How do you use the comparison test for #sum (3k^2-3) / ((k^5)+1)# for n=1 to #n=oo#?

1 Answer
Aug 11, 2015

#color(red)(sum_(n=1)^∞ (3k^2-3)/(k^5+1)" is convergent")#.

Explanation:

#sum_(n=1)^∞ (3k^2-3)/(k^5+1)#

The limit comparison test states that if #a_n# and #b_n# are series with positive terms and if #lim_(n→∞) (a_n)/(b_n)# is positive and finite, then either both series converge or both diverge.

Let #a_n = (3k^2-3)/(k^5+1)#

Let's think about the end behaviour of #a_n#.

For large #n#, the numerator #3k^2-3# acts like #3k^2#.

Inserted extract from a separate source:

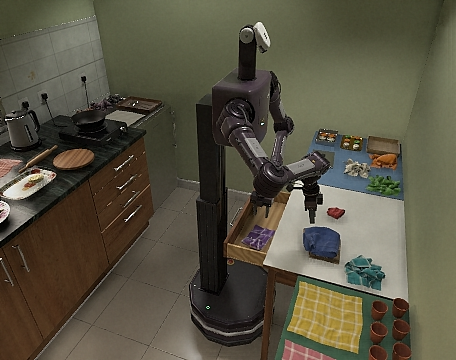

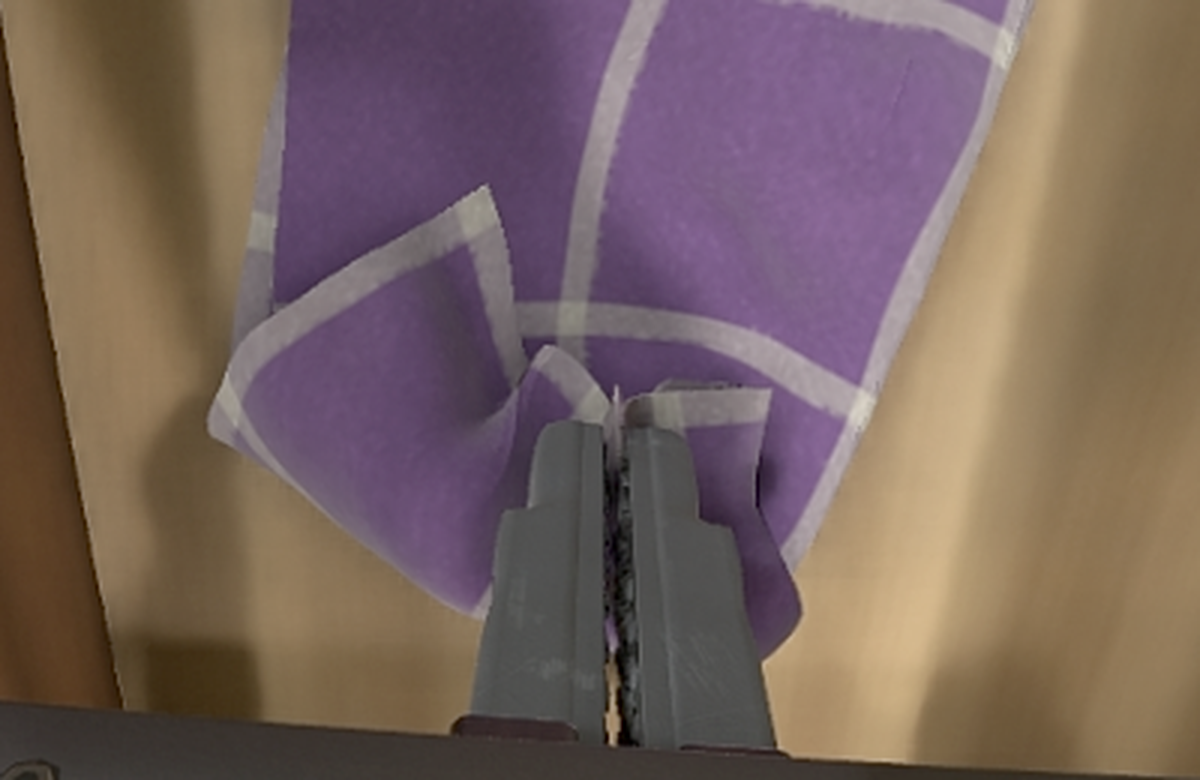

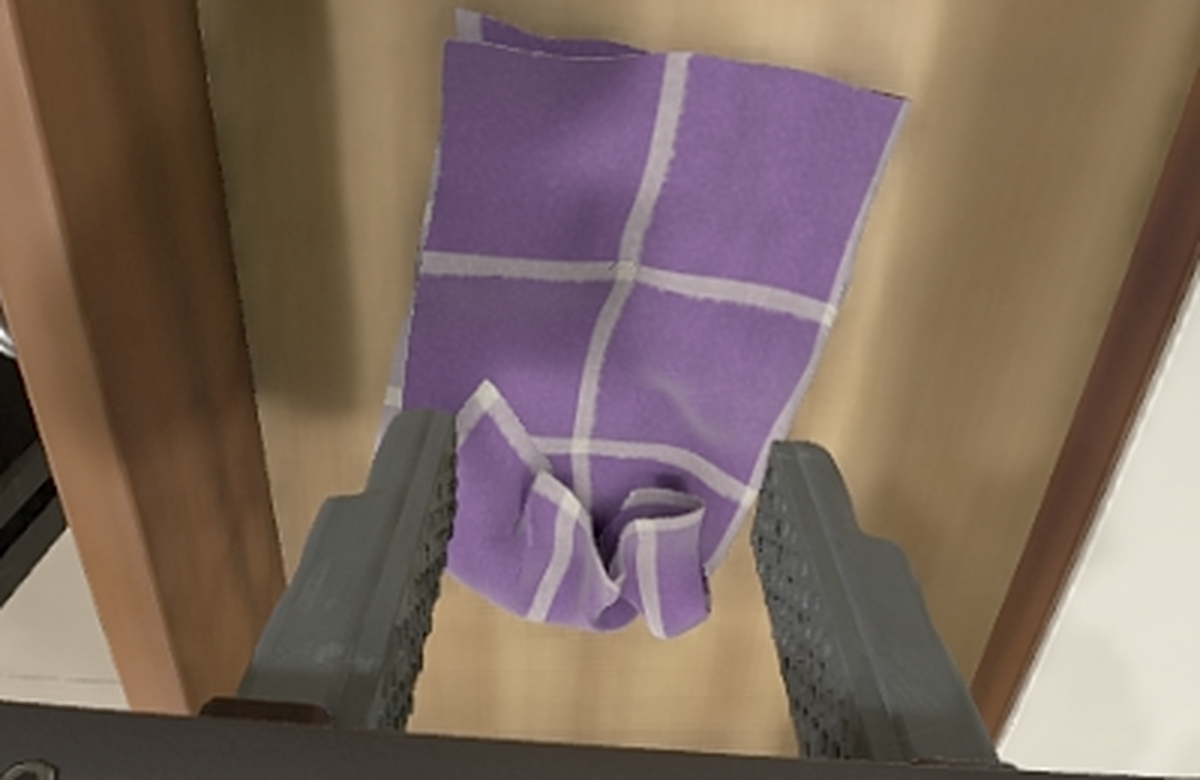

Also, for large #n#, the denominator #k^5+1# acts like #k^5#.

So, for large #n#, #a_n# acts like #(3k^2)/k^5 = 3/k^3#.

Let #b_n= 1/k^3#

Then #lim_(n→∞)(a_n/b_n) = lim_(n→∞)((3k^2-3)/(k^5+1))/(1/k^3)= lim_(n→∞)((3k^2-3)k^3)/(k^5+1) = lim_(n→∞)( (3k^5 +k^3)/(k^5+1)) = lim_(n→∞)( (3+1/k^2)/(1+1/k^5)) =3#

The limit is both positive and finite, so either #a_n# and #b_n# are both divergent or both are convergent.

But #b_n= 1/x^3# is convergent, so

#a_n = (3k^2-3)/(k^5+1)# is also convergent.